So we take in experience, but we need to let things make their way through our consciousness for a while and be absorbed by our whole selves. We are bower birds, collecting experience, and from the thrown away apple skins, outer lettuce layers, tea leaves, and chicken bones of our minds come our ideas for stories and poems and songs. But this does not come any time soon. It takes a very long time (three to ten years in the case of literary fiction). We need to keep picking through these scraps until some of the thoughts together form a pattern or can be organised around a central theme, something we can shape into a narrative. We mine our hidden thoughts for ideas. But the ideas need time to percolate: to slowly filter through.
Rumi, the thirteenth-century Sufi poet, summed up what could be the creative process when he wrote ‘The Guest House’:
This being human is a guest house.
Each morning a new arrival.
A joy, a depression, a meanness,
some momentary awareness comes
as an unexpected visitor.
Welcome and entertain them all!
Even if they are a crowd of sorrows,
who violently sweep your house
empty of its furniture,
still, treat each guest honorably.
He may be clearing you out
for some new delight.
The dark thought, the shame, the malice,
meet them at the door laughing and invite
them in.
Be grateful for whoever comes,
because each has been sent
as a guide from beyond.
Jalaluddin Rumi, in The Essential Rumi
Translated by Coleman Barks, 1999
Our work is to keep rummaging through the rubbish bins of our minds, exercising the writing muscle, in readiness to answer that knock at the door when it comes.
As the author Vivian Gornick said: ‘The writers life is the pits. You live alone and you work alone, every day I have to recreate myself.’ She paused and laughed. ‘But when the work is going well there is nothing that compares.’
What about you? Are you ready to answer the knock at the door? 🙂
Have a read of my poem, ‘Safe … The Pandemic’ first published in ‘Milestones’ Anthology (Ginninderra Press).

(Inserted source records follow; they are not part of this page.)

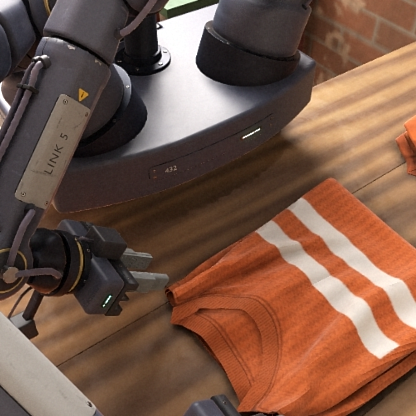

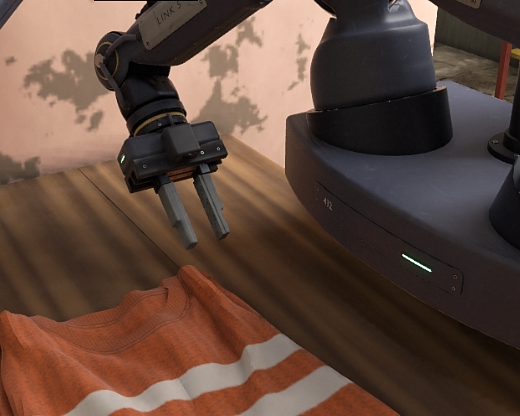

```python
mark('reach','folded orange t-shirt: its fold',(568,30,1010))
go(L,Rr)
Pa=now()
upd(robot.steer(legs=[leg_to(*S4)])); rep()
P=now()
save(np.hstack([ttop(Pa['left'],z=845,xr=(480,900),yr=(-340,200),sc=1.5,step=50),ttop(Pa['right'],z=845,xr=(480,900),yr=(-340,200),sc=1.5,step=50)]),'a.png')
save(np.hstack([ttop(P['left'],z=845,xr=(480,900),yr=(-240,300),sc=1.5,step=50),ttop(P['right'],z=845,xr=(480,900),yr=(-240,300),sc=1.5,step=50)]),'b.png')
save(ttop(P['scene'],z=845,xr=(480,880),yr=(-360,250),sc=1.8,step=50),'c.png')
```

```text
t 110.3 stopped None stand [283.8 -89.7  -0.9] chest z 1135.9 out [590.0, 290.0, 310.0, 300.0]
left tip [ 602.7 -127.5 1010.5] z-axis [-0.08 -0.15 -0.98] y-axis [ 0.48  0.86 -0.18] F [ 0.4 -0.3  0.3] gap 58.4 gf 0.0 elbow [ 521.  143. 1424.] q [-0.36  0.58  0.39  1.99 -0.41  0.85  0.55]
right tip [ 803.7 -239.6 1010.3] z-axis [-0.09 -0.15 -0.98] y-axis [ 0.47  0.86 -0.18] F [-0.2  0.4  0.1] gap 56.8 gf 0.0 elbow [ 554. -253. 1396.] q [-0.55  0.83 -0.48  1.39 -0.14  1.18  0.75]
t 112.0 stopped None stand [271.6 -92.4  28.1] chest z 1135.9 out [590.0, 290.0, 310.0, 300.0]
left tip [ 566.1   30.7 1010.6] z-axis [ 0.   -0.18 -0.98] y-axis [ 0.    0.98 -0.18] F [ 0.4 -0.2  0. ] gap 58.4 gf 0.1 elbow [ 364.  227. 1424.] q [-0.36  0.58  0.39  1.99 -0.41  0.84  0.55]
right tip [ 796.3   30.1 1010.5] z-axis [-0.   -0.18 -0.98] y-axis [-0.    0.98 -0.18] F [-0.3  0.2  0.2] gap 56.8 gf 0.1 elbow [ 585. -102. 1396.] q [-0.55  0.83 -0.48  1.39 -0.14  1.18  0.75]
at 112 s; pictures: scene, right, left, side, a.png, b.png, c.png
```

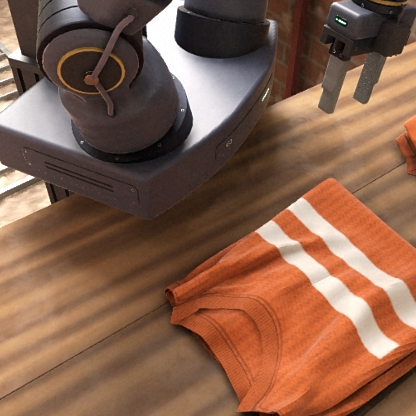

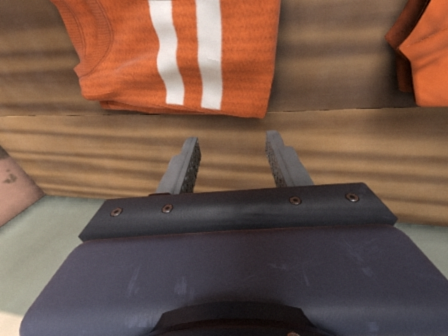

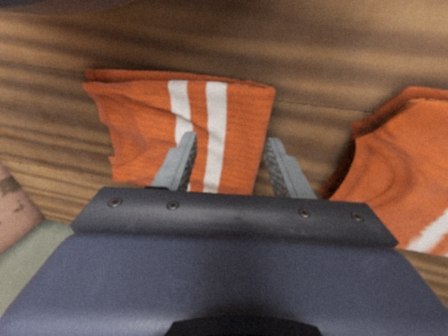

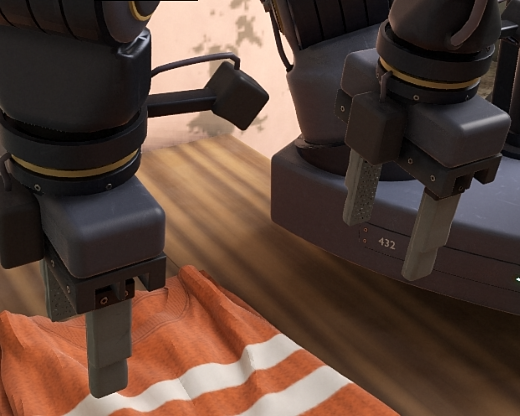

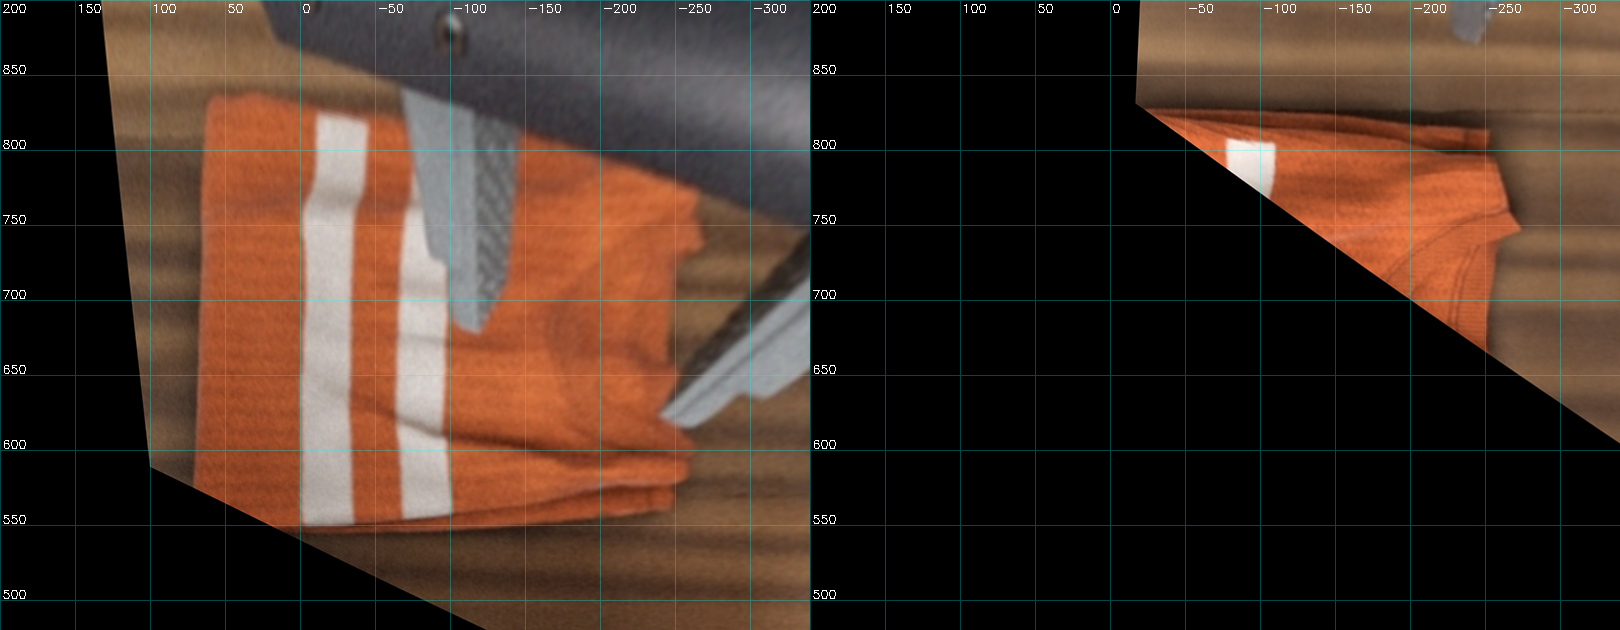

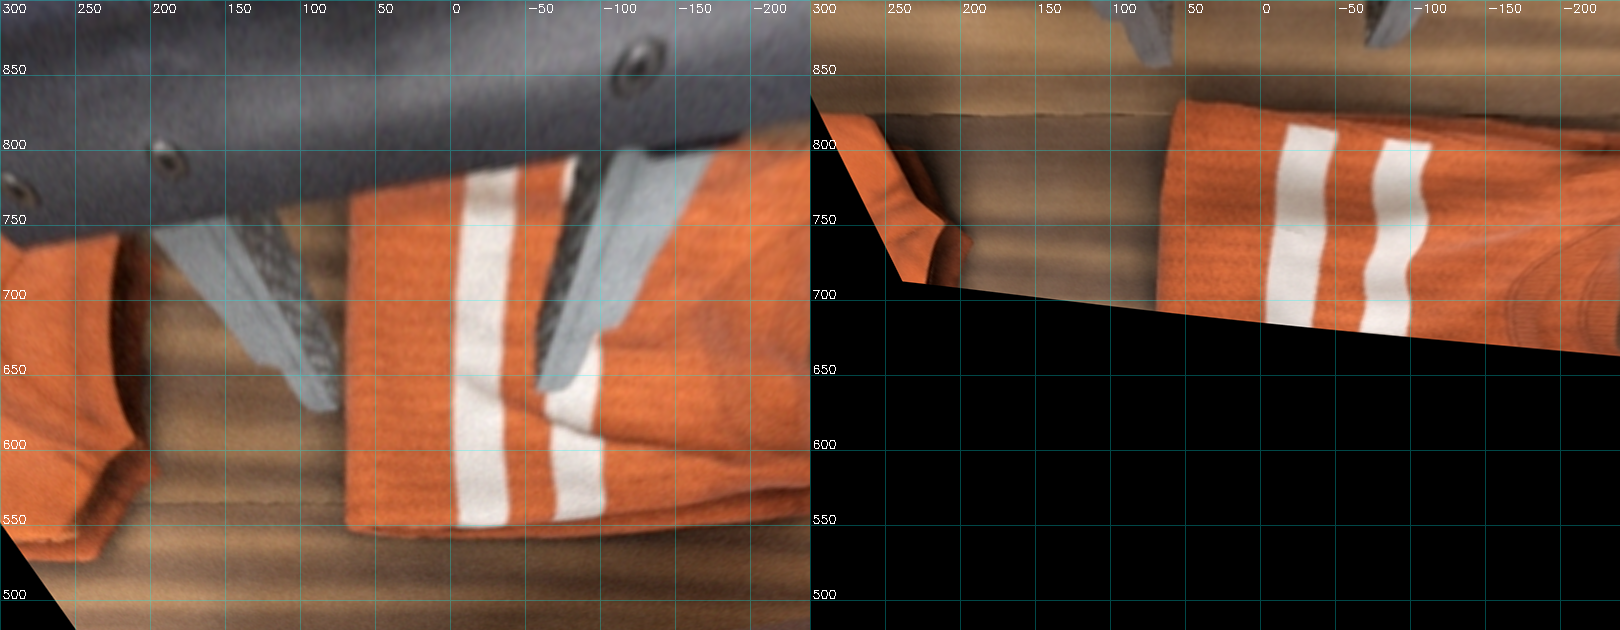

It is also one of the poems in my debut collection, ‘The Cellist, a Bellydance & Other Distractions‘ (Ginninderra Press).
Is a novel a short story that keeps going, or, is it a string of stories with connective tissue and padding, or, is it something else? Essayist Greg Hollingshead believes that the primary difference between the short story and the novel is not length but the larger, more conceptual weight of meaning that the longer narrative must carry on its back from page to page, scene to scene.
“It’s not baggy wordage that causes the diffusiveness of the novel. It’s this long-distance haul of meaning.” Greg Hollingshead
There is a widespread conviction among fiction writers that sooner or later one moves on from the short story to the novel. When John Cheever described himself as the world’s oldest living short story writer, everyone knew what he meant.
Greg Hollingshead says that every once in a while, to the salvation of literary fiction, there appears a mature writer of short stories—someone like Chekhov, or Munro—whose handling of the form at its best is so undulled, so poised, so capacious, so intelligent, that the short in short story is once again revealed as the silly adjective it is, for suddenly there are simply stories, spiritual histories, narratives amazingly porous yet concentrated and undiffused.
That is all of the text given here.